L’unico tranquillo nella stanza era Vitali. «Il nome del tizio con l’epistassi» intimò.

«Non lo so» disse Rufo, piangendo. «Io lo chiamo il Guastafeste.»

Il secondo proiettile toccò al ginocchio sinistro. Altre urla.

«Il suo nome» ribadì il poliziotto e, senza attendere la risposta, spostò la mira sulla coscia e fece ancora fuoco.

Ormai Rufo non parlava più, si disperava soltanto. Il viso era una maschera ripugnante di lacrime e muco.

«La regola del gioco è questa» disse Vitali. «Continuerò a sparare finché non mi dirai ciò che voglio. Se muori prima, allora vuol dire che è vero che non lo sai.» Sparò ancora. Una, due volte, tre. Ormai non mirava neanche, procedeva a caso. Rufo sobbalzava come una bambola di pezza. Quando Vitali ne ebbe abbastanza, gli piazzò il colpo di grazia in mezzo alla fronte. Le braccia di Rufo ricaddero lungo i fianchi. Rimase con gli occhi spalancati e il pene flaccido che gli spuntava fuori dai calzoni.

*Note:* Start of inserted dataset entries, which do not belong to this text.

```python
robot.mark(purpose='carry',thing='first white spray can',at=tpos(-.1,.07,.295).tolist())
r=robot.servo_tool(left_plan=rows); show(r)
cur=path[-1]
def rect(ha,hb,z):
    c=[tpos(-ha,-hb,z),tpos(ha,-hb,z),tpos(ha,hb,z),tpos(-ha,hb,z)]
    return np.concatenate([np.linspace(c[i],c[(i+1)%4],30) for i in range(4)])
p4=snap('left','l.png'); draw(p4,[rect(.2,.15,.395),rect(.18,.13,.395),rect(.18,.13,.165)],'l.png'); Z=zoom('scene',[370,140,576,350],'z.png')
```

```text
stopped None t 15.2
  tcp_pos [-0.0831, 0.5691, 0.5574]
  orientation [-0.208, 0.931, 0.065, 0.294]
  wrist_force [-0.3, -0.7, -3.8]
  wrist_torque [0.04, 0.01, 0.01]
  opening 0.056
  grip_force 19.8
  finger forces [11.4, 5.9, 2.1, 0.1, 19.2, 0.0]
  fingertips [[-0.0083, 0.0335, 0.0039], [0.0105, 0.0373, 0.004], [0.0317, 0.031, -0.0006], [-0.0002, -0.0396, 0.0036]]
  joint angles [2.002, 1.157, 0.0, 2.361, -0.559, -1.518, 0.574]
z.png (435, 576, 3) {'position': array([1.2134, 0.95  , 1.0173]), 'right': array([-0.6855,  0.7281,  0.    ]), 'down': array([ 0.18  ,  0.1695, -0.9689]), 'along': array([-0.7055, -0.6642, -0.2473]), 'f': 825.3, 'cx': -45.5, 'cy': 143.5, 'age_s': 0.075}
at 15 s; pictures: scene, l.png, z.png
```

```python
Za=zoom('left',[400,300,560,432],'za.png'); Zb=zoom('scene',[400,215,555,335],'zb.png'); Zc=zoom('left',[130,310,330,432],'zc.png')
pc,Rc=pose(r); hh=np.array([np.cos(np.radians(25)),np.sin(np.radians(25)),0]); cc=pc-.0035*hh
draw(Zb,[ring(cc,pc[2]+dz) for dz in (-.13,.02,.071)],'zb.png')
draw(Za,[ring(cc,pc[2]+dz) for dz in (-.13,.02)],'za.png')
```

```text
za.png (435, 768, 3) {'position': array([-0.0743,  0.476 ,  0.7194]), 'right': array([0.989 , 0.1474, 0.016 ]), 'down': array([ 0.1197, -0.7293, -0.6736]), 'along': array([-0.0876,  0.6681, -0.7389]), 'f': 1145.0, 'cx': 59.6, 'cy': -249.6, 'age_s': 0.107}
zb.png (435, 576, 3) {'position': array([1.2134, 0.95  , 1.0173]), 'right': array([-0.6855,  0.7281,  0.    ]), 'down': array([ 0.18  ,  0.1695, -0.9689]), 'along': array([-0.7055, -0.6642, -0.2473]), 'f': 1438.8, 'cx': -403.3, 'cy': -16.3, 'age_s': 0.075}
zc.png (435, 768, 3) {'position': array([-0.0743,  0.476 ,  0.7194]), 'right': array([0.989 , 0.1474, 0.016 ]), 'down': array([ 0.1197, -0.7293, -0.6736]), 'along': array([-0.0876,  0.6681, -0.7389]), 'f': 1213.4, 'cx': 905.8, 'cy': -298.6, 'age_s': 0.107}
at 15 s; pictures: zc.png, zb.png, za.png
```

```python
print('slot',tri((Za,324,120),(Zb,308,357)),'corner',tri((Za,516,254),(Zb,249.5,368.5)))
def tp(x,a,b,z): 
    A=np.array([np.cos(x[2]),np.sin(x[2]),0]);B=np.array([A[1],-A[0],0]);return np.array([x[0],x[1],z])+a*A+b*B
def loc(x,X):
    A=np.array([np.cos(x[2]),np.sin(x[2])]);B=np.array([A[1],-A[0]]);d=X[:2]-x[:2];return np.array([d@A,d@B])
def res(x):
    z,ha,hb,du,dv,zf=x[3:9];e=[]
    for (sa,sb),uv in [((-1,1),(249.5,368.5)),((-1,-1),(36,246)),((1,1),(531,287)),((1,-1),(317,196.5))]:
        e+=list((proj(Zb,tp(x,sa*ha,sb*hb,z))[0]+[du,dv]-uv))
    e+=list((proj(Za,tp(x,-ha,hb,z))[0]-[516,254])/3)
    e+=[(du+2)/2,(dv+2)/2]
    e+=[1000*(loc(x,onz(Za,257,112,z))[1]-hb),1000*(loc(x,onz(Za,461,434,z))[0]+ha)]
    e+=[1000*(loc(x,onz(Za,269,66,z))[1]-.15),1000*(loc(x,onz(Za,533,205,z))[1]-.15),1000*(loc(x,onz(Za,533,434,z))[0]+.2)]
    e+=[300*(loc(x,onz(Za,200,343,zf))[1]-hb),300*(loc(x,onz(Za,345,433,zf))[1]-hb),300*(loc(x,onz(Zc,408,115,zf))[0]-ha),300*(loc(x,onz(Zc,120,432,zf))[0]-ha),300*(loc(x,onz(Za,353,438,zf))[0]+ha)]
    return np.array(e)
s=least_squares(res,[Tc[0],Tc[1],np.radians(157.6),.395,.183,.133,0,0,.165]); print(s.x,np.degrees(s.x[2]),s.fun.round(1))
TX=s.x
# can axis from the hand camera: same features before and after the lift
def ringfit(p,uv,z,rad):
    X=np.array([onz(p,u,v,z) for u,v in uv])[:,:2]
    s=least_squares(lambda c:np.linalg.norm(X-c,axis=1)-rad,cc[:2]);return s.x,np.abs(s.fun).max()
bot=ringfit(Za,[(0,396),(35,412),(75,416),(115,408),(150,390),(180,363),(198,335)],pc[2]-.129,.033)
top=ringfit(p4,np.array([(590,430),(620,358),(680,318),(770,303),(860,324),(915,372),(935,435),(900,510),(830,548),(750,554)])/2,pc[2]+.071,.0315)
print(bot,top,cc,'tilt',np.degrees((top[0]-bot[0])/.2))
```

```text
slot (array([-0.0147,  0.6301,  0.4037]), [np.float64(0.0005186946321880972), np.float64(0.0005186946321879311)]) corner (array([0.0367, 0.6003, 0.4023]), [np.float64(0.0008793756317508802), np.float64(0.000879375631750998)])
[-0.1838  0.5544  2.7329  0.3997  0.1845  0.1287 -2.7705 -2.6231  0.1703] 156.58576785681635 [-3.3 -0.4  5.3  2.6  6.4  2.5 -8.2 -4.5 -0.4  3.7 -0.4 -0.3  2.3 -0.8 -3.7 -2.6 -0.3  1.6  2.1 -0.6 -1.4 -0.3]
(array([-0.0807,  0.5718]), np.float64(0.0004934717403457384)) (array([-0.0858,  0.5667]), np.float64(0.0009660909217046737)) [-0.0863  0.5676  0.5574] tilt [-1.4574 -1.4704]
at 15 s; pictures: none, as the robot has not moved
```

A quel punto, Vitali si voltò verso la ragazza bionda. «Tutto bene?»

Lei, ancora sconvolta, si trascinò verso di lui per trovare rifugio. Si avvinghiò alle sue gambe. Tremava. Poi sollevò il capo e lo guardò. «Grazie» disse riconoscente. «Lei mi ha salvato la vita.»

Vitali ripose la pistola nella fondina e le accarezzò il capo. «Di niente, piccola. Di niente.» Poi si portò la mano alla patta dei pantaloni, e abbassò la cerniera.